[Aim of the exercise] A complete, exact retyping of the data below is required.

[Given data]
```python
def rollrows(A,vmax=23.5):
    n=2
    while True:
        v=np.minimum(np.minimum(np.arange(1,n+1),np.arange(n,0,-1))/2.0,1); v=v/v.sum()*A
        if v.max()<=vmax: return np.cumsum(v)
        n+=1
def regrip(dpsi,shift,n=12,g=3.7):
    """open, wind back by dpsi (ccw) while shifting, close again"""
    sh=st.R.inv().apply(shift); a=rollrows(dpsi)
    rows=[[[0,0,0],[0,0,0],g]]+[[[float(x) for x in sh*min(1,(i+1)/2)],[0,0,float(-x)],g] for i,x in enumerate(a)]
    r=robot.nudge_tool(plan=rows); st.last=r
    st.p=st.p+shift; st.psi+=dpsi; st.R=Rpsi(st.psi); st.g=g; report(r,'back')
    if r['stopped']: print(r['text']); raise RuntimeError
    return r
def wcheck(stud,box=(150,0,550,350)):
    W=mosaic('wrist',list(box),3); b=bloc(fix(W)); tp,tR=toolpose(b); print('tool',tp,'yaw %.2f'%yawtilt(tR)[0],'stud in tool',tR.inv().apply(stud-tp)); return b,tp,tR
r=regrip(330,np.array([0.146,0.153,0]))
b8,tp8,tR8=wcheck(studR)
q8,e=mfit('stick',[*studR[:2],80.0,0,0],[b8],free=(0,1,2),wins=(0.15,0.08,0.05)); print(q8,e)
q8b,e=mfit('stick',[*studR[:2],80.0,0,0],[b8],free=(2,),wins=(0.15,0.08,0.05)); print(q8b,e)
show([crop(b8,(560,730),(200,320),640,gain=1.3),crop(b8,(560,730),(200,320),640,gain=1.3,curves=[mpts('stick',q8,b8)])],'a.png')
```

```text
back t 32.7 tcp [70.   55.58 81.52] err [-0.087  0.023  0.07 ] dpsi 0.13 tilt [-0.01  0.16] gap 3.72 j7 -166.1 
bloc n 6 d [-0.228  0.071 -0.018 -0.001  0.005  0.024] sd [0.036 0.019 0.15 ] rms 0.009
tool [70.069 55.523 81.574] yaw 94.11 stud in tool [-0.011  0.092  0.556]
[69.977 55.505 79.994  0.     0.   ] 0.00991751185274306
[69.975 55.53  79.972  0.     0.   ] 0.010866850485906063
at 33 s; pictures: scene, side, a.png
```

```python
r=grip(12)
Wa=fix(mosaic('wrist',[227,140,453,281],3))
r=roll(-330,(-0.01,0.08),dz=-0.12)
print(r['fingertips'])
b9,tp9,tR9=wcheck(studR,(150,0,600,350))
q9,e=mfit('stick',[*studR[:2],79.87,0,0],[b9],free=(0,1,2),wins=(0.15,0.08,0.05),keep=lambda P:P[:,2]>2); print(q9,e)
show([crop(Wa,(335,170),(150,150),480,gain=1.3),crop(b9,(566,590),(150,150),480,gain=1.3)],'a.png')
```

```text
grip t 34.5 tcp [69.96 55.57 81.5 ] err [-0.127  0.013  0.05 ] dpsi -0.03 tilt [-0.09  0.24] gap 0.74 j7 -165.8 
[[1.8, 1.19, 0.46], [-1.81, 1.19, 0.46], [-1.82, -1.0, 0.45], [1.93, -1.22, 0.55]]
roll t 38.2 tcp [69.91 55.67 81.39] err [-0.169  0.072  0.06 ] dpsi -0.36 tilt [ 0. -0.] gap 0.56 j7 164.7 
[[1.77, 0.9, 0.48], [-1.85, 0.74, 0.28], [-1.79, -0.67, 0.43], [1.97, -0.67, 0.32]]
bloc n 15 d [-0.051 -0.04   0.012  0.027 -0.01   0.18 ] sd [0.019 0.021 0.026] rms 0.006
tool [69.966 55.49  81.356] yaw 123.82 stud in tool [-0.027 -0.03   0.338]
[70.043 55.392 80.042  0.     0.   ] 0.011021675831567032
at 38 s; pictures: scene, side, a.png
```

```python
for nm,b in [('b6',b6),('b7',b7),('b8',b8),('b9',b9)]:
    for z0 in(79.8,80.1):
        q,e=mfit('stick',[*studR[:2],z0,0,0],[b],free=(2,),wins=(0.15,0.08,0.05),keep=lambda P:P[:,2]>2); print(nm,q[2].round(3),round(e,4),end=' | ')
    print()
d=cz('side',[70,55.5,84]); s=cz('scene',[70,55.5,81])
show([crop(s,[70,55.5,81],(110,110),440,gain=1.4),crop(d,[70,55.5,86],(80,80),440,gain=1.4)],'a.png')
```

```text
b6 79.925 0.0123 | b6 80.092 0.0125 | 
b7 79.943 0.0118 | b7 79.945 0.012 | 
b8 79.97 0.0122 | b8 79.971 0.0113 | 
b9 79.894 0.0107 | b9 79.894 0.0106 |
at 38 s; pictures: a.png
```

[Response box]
```python
def rollrows(A,vmax=23.5):
    n=2
    while True:
        v=np.minimum(np.minimum(np.arange(1,n+1),np.arange(n,0,-1))/2.0,1); v=v/v.sum()*A
        if v.max()<=vmax: return np.cumsum(v)
        n+=1
def regrip(dpsi,shift,n=12,g=3.7):
    """open, wind back by dpsi (ccw) while shifting, close again"""
    sh=st.R.inv().apply(shift); a=rollrows(dpsi)
    rows=[[[0,0,0],[0,0,0],g]]+[[[float(x) for x in sh*min(1,(i+1)/2)],[0,0,float(-x)],g] for i,x in enumerate(a)]
    r=robot.nudge_tool(plan=rows); st.last=r
    st.p=st.p+shift; st.psi+=dpsi; st.R=Rpsi(st.psi); st.g=g; report(r,'back')
    if r['stopped']: print(r['text']); raise RuntimeError
    return r
def wcheck(stud,box=(150,0,550,350)):
    W=mosaic('wrist',list(box),3); b=bloc(fix(W)); tp,tR=toolpose(b); print('tool',tp,'yaw %.2f'%yawtilt(tR)[0],'stud in tool',tR.inv().apply(stud-tp)); return b,tp,tR
r=regrip(330,np.array([0.146,0.153,0]))
b8,tp8,tR8=wcheck(studR)
q8,e=mfit('stick',[*studR[:2],80.0,0,0],[b8],free=(0,1,2),wins=(0.15,0.08,0.05)); print(q8,e)
q8b,e=mfit('stick',[*studR[:2],80.0,0,0],[b8],free=(2,),wins=(0.15,0.08,0.05)); print(q8b,e)
show([crop(b8,(560,730),(200,320),640,gain=1.3),crop(b8,(560,730),(200,320),640,gain=1.3,curves=[mpts('stick',q8,b8)])],'a.png')
```

```text
back t 32.7 tcp [70.   55.58 81.52] err [-0.087  0.023  0.07 ] dpsi 0.13 tilt [-0.01  0.16] gap 3.72 j7 -166.1 
bloc n 6 d [-0.228  0.071 -0.018 -0.001  0.005  0.024] sd [0.036 0.019 0.15 ] rms 0.009
tool [70.069 55.523 81.574] yaw 94.11 stud in tool [-0.011  0.092  0.556]
[69.977 55.505 79.994  0.     0.   ] 0.00991751185274306
[69.975 55.53  79.972  0.     0.   ] 0.010866850485906063
at 33 s; pictures: scene, side, a.png
```

```python
r=grip(12)
Wa=fix(mosaic('wrist',[227,140,453,281],3))
r=roll(-330,(-0.01,0.08),dz=-0.12)
print(r['fingertips'])
b9,tp9,tR9=wcheck(studR,(150,0,600,350))
q9,e=mfit('stick',[*studR[:2],79.87,0,0],[b9],free=(0,1,2),wins=(0.15,0.08,0.05),keep=lambda P:P[:,2]>2); print(q9,e)
show([crop(Wa,(335,170),(150,150),480,gain=1.3),crop(b9,(566,590),(150,150),480,gain=1.3)],'a.png')
```

```text
grip t 34.5 tcp [69.96 55.57 81.5 ] err [-0.127  0.013  0.05 ] dpsi -0.03 tilt [-0.09  0.24] gap 0.74 j7 -165.8 
[[1.8, 1.19, 0.46], [-1.81, 1.19, 0.46], [-1.82, -1.0, 0.45], [1.93, -1.22, 0.55]]
roll t 38.2 tcp [69.91 55.67 81.39] err [-0.169  0.072  0.06 ] dpsi -0.36 tilt [ 0. -0.] gap 0.56 j7 164.7 
[[1.77, 0.9, 0.48], [-1.85, 0.74, 0.28], [-1.79, -0.67, 0.43], [1.97, -0.67, 0.32]]
bloc n 15 d [-0.051 -0.04   0.012  0.027 -0.01   0.18 ] sd [0.019 0.021 0.026] rms 0.006
tool [69.966 55.49  81.356] yaw 123.82 stud in tool [-0.027 -0.03   0.338]
[70.043 55.392 80.042  0.     0.   ] 0.011021675831567032
at 38 s; pictures: scene, side, a.png
```

```python
for nm,b in [('b6',b6),('b7',b7),('b8',b8),('b9',b9)]:
    for z0 in(79.8,80.1):
        q,e=mfit('stick',[*studR[:2],z0,0,0],[b],free=(2,),wins=(0.15,0.08,0.05),keep=lambda P:P[:,2]>2); print(nm,q[2].round(3),round(e,4),end=' | ')
    print()
d=cz('side',[70,55.5,84]); s=cz('scene',[70,55.5,81])
show([crop(s,[70,55.5,81],(110,110),440,gain=1.4),crop(d,[70,55.5,86],(80,80),440,gain=1.4)],'a.png')
```

```text
b6 79.925 0.0123 | b6 80.092 0.0125 | 
b7 79.943 0.0118 | b7 79.945 0.012 | 
b8 79.97 0.0122 | b8 79.971 0.0113 | 
b9 79.894 0.0107 | b9 79.894 0.0106 |
at 38 s; pictures: a.png
```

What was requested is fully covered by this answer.